- April 2022 Mopti region attacks: Part of Mali War
| Date | April 24, 2022 |
| Location | Sévaré, Niono, and Bapho, Mopti region, Mali |
| Result | Tactical Katibat Macina victory, strategic Malian victory |

Belligerents
- Mali: Katibat Macina

Casualties and losses
- 15 soldiers killed 20 soldiers injured: 11 jihadists killed

= April 2022 Mopti region attacks =

Killings in Mopti region, Mali

On April 24, 2022, militants from Katibat Macina attacked Malian Army bases in the cities of Sévaré, Niono, and Bapho, all in central Mali's Mopti Region. The attacks killed fifteen soldiers and six civilians.

== Prelude ==
Katibat Macina is a part of the al-Qaeda aligned Jama'at Nasr al-Islam wal Muslimin, which formed in 2017 as a coalition of five jihadist groups that originally rebelled against the Malian government in 2012. Katibat Macina is unique in the fact that it mainly conducts operations in central Mali's Mopti Region, in particular Macina Cercle. In March 2022, the Malian army, along with Russian paramilitary Wagner Group, laid siege to the JNIM-controlled town of Moura. In the siege, Malian and Wagner forces detained and tortured a number of civilians, with the UN estimating 300 civilians were killed.

== Attacks ==
On the morning of April 24, three explosive-laden vehicles drove into Malian bases in the towns of Sévaré, Niono, and Bapho. The first attack occurred in Sevare, with the Malian government stating that six soldiers were killed and fifteen were injured in the attack.
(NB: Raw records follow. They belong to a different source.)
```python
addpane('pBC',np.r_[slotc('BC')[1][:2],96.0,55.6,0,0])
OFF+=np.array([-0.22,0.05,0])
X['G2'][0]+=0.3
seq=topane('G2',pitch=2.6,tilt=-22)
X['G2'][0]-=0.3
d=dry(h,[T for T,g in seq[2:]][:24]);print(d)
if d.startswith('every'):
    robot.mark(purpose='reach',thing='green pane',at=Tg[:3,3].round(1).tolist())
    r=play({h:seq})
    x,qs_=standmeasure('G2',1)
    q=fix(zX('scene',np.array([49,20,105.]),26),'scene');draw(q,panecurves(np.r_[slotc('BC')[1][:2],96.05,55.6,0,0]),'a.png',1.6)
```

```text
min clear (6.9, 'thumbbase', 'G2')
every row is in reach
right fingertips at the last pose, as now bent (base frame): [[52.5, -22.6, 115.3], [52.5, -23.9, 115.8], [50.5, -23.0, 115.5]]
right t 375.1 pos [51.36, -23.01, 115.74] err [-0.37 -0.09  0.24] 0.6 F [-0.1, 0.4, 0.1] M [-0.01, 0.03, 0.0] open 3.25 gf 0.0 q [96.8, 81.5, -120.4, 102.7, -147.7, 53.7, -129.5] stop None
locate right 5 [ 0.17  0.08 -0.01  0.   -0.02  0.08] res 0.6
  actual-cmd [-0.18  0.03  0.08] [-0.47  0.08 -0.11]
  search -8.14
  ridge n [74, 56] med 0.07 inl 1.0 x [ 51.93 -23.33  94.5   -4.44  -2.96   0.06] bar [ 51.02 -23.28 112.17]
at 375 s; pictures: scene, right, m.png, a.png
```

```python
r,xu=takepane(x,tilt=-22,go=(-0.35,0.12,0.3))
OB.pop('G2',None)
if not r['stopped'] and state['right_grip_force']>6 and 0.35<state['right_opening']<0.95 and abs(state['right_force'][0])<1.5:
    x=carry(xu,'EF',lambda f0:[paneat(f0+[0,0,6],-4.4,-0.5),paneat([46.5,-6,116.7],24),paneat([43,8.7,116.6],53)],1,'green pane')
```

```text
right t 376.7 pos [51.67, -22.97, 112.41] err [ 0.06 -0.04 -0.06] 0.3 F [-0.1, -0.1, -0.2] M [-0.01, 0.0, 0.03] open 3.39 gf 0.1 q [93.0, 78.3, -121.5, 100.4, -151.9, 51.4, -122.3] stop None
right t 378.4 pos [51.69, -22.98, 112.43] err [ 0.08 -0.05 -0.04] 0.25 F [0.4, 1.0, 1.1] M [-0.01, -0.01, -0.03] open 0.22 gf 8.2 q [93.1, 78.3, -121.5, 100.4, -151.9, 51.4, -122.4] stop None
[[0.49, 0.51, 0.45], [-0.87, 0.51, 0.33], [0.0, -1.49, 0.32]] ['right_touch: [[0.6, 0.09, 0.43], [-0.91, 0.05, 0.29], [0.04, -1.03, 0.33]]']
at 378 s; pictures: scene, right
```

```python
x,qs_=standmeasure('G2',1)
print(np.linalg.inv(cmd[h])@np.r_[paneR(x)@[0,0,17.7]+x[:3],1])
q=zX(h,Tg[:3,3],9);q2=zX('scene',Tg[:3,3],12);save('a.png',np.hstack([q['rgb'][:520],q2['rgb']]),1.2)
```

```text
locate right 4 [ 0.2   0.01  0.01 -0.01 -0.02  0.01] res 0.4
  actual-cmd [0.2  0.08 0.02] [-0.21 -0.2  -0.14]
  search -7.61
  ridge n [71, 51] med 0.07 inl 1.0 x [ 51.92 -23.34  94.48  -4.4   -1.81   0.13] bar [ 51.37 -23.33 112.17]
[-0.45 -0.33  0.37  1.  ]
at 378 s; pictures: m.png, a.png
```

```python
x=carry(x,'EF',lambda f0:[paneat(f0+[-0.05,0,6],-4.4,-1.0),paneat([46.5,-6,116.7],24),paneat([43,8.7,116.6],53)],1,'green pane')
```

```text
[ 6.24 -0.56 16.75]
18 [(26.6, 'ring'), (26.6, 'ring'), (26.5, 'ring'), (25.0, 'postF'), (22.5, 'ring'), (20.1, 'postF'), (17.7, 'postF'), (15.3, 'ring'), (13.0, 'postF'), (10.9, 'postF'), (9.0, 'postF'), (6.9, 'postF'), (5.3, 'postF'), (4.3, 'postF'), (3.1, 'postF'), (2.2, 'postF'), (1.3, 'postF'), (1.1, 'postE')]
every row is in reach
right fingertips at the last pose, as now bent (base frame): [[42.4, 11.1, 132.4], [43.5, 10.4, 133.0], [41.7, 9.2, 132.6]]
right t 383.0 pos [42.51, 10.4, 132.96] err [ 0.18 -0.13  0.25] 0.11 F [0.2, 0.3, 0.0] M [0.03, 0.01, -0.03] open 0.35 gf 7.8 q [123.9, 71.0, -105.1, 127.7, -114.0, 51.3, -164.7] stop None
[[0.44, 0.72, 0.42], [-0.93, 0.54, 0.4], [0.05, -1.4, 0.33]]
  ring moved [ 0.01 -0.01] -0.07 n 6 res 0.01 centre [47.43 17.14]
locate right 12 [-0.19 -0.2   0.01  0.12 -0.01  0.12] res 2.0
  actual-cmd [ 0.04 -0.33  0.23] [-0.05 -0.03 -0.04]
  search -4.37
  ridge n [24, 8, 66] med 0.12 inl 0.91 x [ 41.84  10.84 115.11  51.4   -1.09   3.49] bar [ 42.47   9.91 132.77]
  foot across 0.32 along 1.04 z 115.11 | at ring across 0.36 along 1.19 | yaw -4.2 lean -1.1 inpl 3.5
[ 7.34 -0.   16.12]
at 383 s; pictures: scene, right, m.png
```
Around five minutes later, similar attacks occurred in Niono and Bapho, wounding four in Niono and one in Bapho. The three attacks killed a total of fifteen soldiers and six civilians. The Malian government claimed that in counterattacks, eleven jihadists were killed during the attacks, and three others arrested. In a statement released by Katibat Macina, the group alleged to have also attacked Ségou, but the Malian military did not mention this in their statement. However, the Malian government stated a base in central Mali was ambushed in a separate incident, killing ten jihadists.

== Aftermath ==
Katibat Macina declared responsibility for the attack in an audio recording obtained by AFP. Both MINUSMA and the United States released statements condemning the attacks. In response to the attacks, Malian forces launched airstrikes on JNIM positions in Douentza and Ténenkou cercles, killing around a dozen jihadists.